8.5. SF and Google as “power-law” intellectual matchmaking hubs

This question of team members and distance lead us to what we think is one of the most interesting and important findings of our study. In our analysis of the 2006 data, we discovered that SG projects tend to gain a developer, but at the same time, the vast majority of projects remain small teams (2–4 developers). In our 2009 SG survey, recall we asked questions about whether the project had gained a developer, and if so, whether that developer was co-located, geographically, or whether he or she was in the same city, same state, same country, same continent, or on a different continent. We discovered that of the multi-developer projects, more than 50% of them had a developer on a different continent.

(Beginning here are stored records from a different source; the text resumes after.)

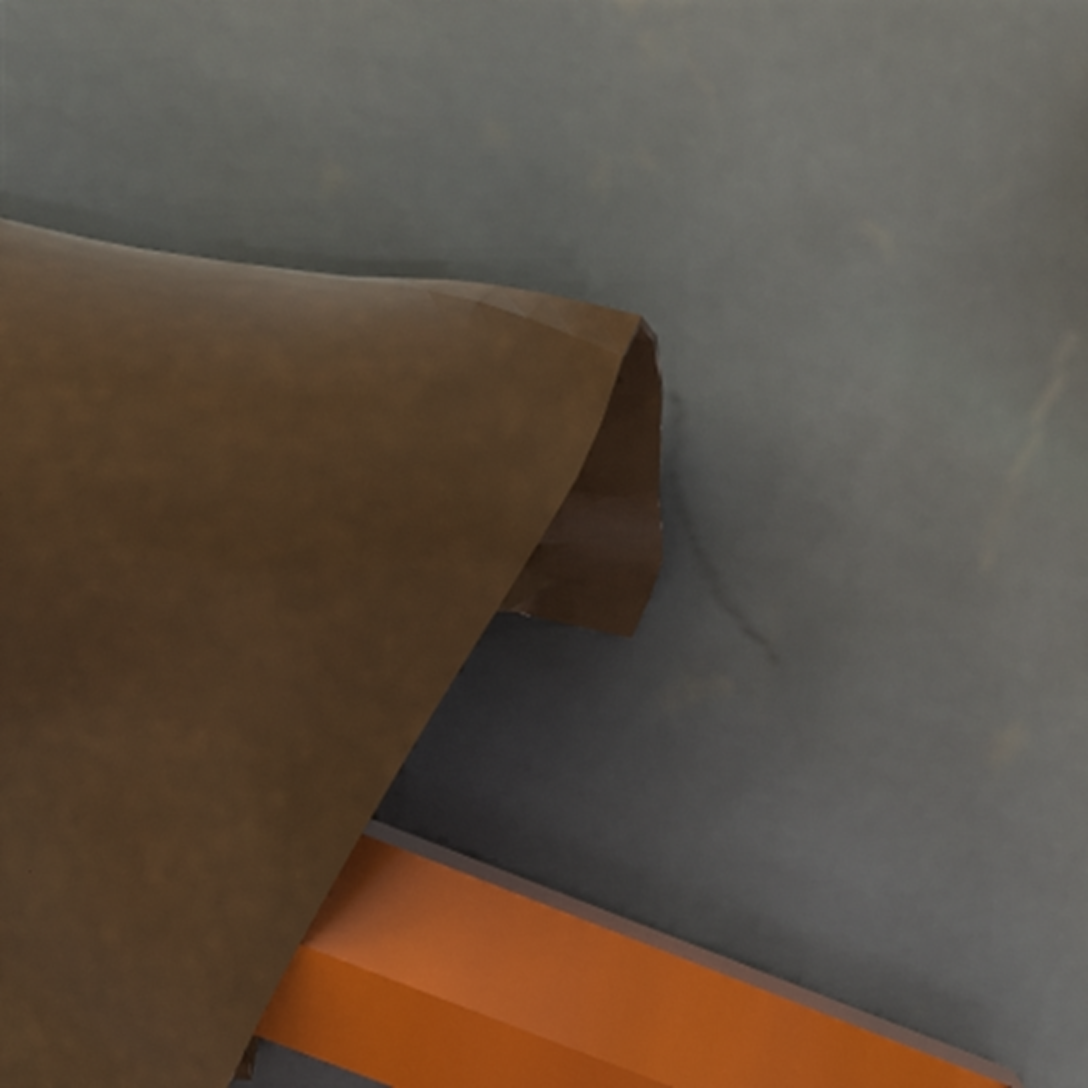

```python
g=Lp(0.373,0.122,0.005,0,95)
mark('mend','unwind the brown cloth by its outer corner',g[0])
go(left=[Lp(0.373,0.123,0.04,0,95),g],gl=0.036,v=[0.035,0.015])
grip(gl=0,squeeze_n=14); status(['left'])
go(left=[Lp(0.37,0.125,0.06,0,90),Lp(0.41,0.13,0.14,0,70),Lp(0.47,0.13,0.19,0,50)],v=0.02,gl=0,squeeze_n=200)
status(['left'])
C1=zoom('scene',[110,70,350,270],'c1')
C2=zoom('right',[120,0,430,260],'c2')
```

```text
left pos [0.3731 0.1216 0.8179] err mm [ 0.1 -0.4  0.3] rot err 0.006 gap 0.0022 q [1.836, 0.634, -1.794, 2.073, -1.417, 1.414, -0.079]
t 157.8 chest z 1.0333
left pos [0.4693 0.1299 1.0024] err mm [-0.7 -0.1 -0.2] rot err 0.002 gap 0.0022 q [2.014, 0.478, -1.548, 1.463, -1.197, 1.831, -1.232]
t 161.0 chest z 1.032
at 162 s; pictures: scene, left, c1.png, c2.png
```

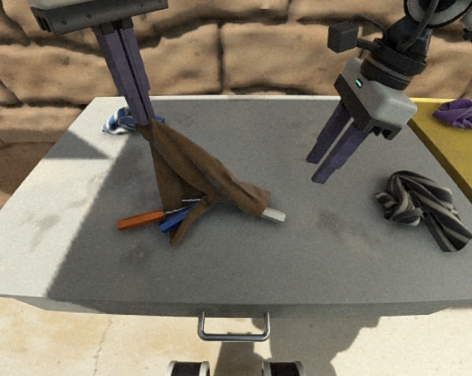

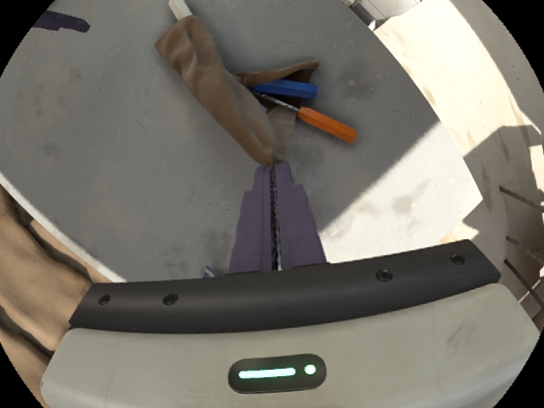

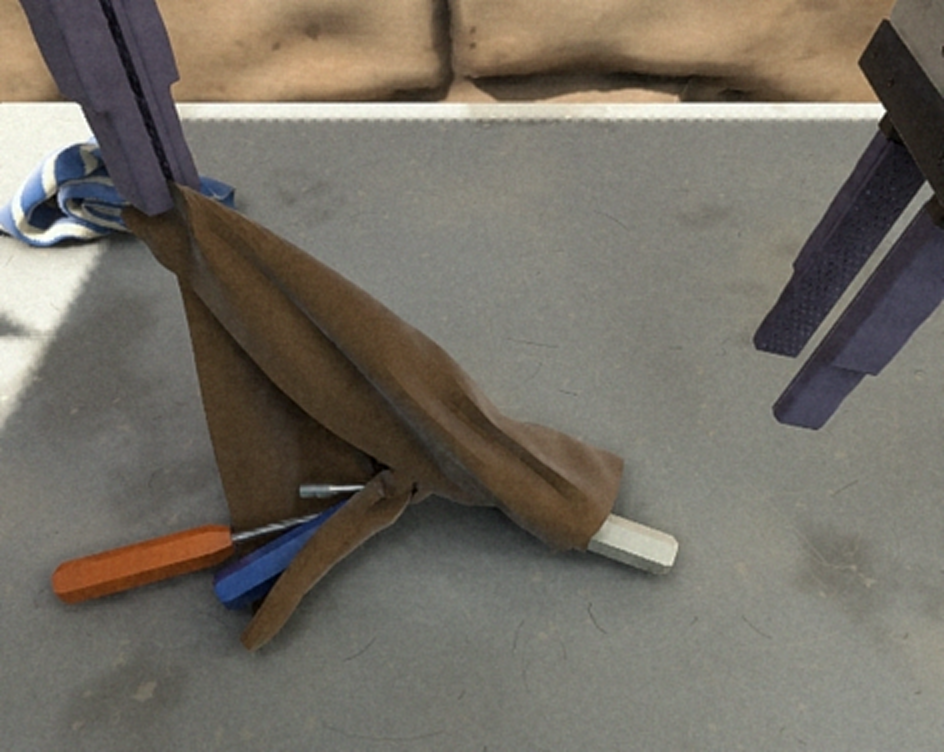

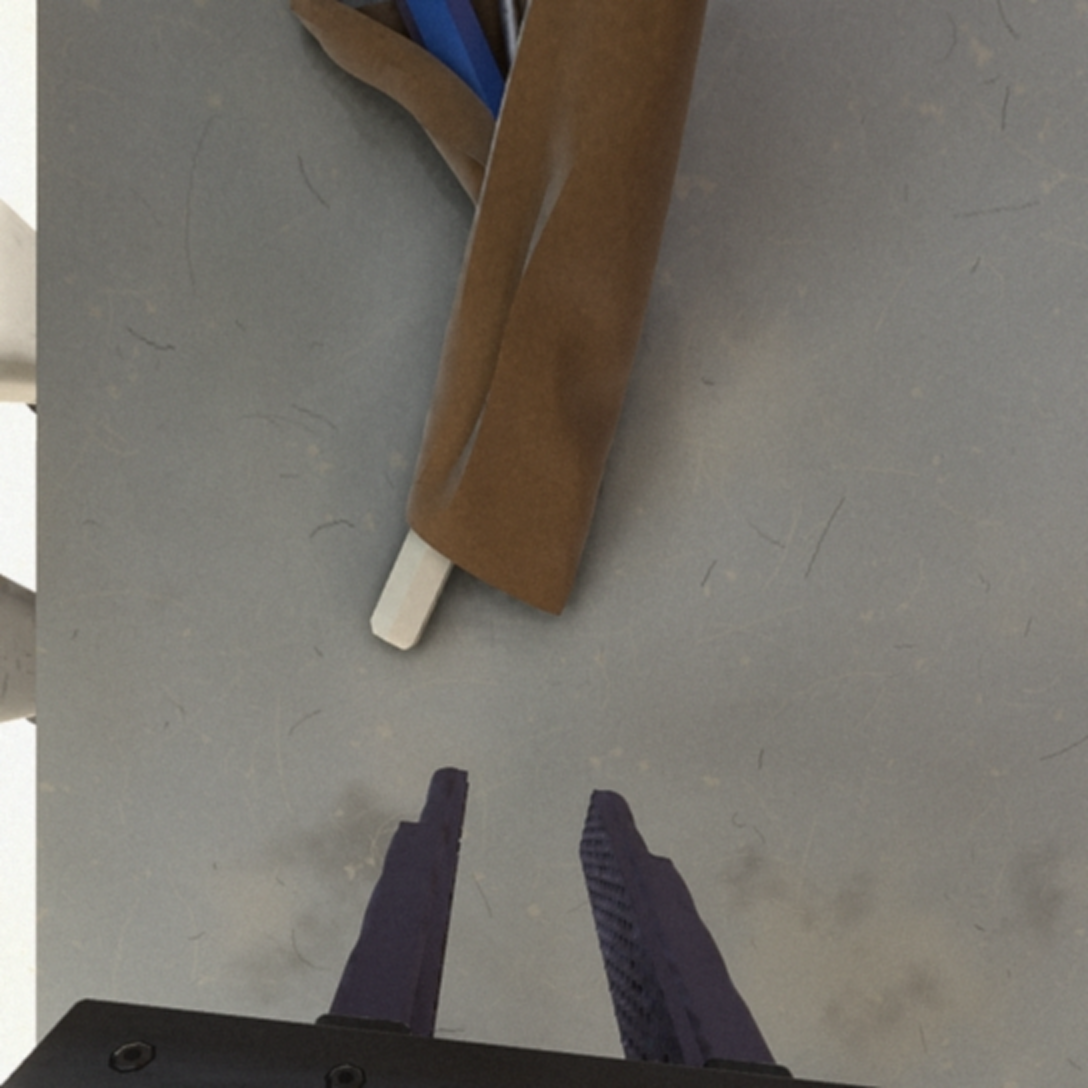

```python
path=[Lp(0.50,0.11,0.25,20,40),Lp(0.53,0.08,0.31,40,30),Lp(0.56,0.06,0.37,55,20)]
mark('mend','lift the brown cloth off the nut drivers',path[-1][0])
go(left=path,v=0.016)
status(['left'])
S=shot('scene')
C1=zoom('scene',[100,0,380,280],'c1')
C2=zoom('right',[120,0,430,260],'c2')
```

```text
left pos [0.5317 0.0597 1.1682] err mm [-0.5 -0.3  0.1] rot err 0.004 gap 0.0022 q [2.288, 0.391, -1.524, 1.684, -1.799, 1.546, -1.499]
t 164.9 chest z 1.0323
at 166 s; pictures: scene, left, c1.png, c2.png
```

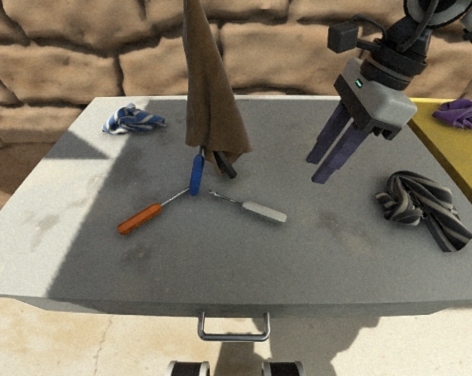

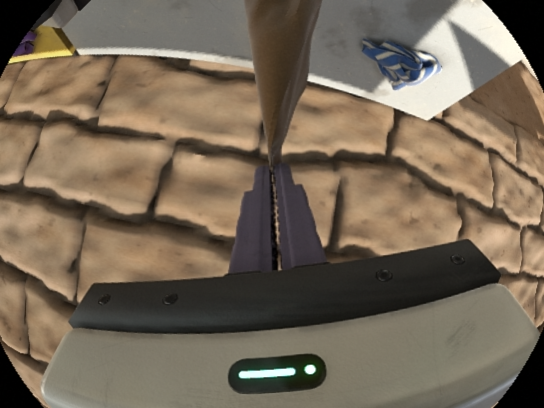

This provides strong statistical evidence suggesting what may be a very important phenomenon that is important not only to FOSS but for any other digital information commons effort trying to mobilize collective-action. In fact, we have evidence that might very well explain underpinnings of collective action in, say, Wikipedia.

What we think we have learned is this: The vast majority of FOSS commons are not about creating and mobilizing large teams of developers (users, perhaps more so, developers not as much). What is happening is an “intellectual matchmaking” phenomenon, that is driven by the fact that SF acts a key “power-law” hub (Karpf 2010, 12) for FOSS software, coupled perhaps with search engines like Google. These are locations on the Internet-based where people go, looking to solve a user-centered need and are looking for a FOSS solution. The ease of which they can now find one or two or three other people working on a solution lead them into the virtuous circle we described earlier. They find a project of interest, engage, perhaps first as an end user, but over time, interact via the Internet and build social capital with the FOSS team, perhaps demonstrate an interest, a passion, and skills to contribute, and eventually are brought in as an additional developer. The story of FOSS-based collective action in our data is that it is not necessarily about growing large development teams; rather it is about people over sometimes large geographic areas discovering each other, and connecting with two or three other people with very similar user-centered needs, interests, passions and abilities. This power-law intellectual match-making phenomenon we just described undoubtedly occurs in other digital commons situations outside of FOSS. This could provide the foundation of a general theory of Internet-based collective action in digital information commons.